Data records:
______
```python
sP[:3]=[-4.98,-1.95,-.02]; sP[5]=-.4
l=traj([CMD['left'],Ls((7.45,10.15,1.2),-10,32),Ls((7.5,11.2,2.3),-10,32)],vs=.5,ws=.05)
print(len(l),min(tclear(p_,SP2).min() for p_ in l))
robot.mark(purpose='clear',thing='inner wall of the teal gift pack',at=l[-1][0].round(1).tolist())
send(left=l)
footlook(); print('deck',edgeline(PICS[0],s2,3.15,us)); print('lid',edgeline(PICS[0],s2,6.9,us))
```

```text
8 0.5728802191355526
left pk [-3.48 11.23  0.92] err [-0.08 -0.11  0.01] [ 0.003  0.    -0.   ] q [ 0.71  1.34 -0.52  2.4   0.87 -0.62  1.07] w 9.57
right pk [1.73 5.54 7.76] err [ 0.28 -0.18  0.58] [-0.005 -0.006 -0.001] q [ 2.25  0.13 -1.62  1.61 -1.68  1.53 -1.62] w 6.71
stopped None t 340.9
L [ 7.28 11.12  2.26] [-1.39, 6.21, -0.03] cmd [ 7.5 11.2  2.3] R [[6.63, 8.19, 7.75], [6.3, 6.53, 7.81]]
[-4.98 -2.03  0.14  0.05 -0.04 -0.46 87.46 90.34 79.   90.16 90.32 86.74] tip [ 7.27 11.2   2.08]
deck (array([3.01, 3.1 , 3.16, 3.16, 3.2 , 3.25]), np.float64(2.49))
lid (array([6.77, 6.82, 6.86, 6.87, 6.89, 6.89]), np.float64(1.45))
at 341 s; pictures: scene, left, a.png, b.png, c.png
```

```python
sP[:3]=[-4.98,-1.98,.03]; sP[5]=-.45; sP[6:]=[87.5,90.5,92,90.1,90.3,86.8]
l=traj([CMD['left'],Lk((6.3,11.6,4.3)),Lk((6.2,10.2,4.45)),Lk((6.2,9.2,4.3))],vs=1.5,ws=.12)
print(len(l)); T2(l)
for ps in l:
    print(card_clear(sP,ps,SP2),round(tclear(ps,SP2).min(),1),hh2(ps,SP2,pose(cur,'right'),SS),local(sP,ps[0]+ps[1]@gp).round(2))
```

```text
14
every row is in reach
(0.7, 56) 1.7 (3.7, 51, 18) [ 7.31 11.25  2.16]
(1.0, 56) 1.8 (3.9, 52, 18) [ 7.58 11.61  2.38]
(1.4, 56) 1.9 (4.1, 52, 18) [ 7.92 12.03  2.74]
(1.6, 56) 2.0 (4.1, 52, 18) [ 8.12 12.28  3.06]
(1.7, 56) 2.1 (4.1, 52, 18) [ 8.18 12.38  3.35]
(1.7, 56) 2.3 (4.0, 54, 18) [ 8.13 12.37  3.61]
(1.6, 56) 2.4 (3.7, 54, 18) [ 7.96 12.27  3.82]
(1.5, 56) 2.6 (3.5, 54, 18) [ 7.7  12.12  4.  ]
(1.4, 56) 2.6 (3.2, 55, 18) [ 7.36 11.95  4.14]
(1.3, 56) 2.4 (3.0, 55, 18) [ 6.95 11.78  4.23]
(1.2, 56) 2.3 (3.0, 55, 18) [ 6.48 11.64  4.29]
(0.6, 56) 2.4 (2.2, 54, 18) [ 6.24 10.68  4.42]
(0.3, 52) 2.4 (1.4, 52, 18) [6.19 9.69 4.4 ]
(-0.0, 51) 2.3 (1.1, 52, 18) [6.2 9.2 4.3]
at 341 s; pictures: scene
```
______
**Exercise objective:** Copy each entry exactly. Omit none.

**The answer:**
```python
sP[:3]=[-4.98,-1.95,-.02]; sP[5]=-.4
l=traj([CMD['left'],Ls((7.45,10.15,1.2),-10,32),Ls((7.5,11.2,2.3),-10,32)],vs=.5,ws=.05)
print(len(l),min(tclear(p_,SP2).min() for p_ in l))
robot.mark(purpose='clear',thing='inner wall of the teal gift pack',at=l[-1][0].round(1).tolist())
send(left=l)
footlook(); print('deck',edgeline(PICS[0],s2,3.15,us)); print('lid',edgeline(PICS[0],s2,6.9,us))
```

```text
8 0.5728802191355526
left pk [-3.48 11.23  0.92] err [-0.08 -0.11  0.01] [ 0.003  0.    -0.   ] q [ 0.71  1.34 -0.52  2.4   0.87 -0.62  1.07] w 9.57
right pk [1.73 5.54 7.76] err [ 0.28 -0.18  0.58] [-0.005 -0.006 -0.001] q [ 2.25  0.13 -1.62  1.61 -1.68  1.53 -1.62] w 6.71
stopped None t 340.9
L [ 7.28 11.12  2.26] [-1.39, 6.21, -0.03] cmd [ 7.5 11.2  2.3] R [[6.63, 8.19, 7.75], [6.3, 6.53, 7.81]]
[-4.98 -2.03  0.14  0.05 -0.04 -0.46 87.46 90.34 79.   90.16 90.32 86.74] tip [ 7.27 11.2   2.08]
deck (array([3.01, 3.1 , 3.16, 3.16, 3.2 , 3.25]), np.float64(2.49))
lid (array([6.77, 6.82, 6.86, 6.87, 6.89, 6.89]), np.float64(1.45))
at 341 s; pictures: scene, left, a.png, b.png, c.png
```

```python
sP[:3]=[-4.98,-1.98,.03]; sP[5]=-.45; sP[6:]=[87.5,90.5,92,90.1,90.3,86.8]
l=traj([CMD['left'],Lk((6.3,11.6,4.3)),Lk((6.2,10.2,4.45)),Lk((6.2,9.2,4.3))],vs=1.5,ws=.12)
print(len(l)); T2(l)
for ps in l:
    print(card_clear(sP,ps,SP2),round(tclear(ps,SP2).min(),1),hh2(ps,SP2,pose(cur,'right'),SS),local(sP,ps[0]+ps[1]@gp).round(2))
```

```text
14
every row is in reach
(0.7, 56) 1.7 (3.7, 51, 18) [ 7.31 11.25  2.16]
(1.0, 56) 1.8 (3.9, 52, 18) [ 7.58 11.61  2.38]
(1.4, 56) 1.9 (4.1, 52, 18) [ 7.92 12.03  2.74]
(1.6, 56) 2.0 (4.1, 52, 18) [ 8.12 12.28  3.06]
(1.7, 56) 2.1 (4.1, 52, 18) [ 8.18 12.38  3.35]
(1.7, 56) 2.3 (4.0, 54, 18) [ 8.13 12.37  3.61]
(1.6, 56) 2.4 (3.7, 54, 18) [ 7.96 12.27  3.82]
(1.5, 56) 2.6 (3.5, 54, 18) [ 7.7  12.12  4.  ]
(1.4, 56) 2.6 (3.2, 55, 18) [ 7.36 11.95  4.14]
(1.3, 56) 2.4 (3.0, 55, 18) [ 6.95 11.78  4.23]
(1.2, 56) 2.3 (3.0, 55, 18) [ 6.48 11.64  4.29]
(0.6, 56) 2.4 (2.2, 54, 18) [ 6.24 10.68  4.42]
(0.3, 52) 2.4 (1.4, 52, 18) [6.19 9.69 4.4 ]
(-0.0, 51) 2.3 (1.1, 52, 18) [6.2 9.2 4.3]
at 341 s; pictures: scene
```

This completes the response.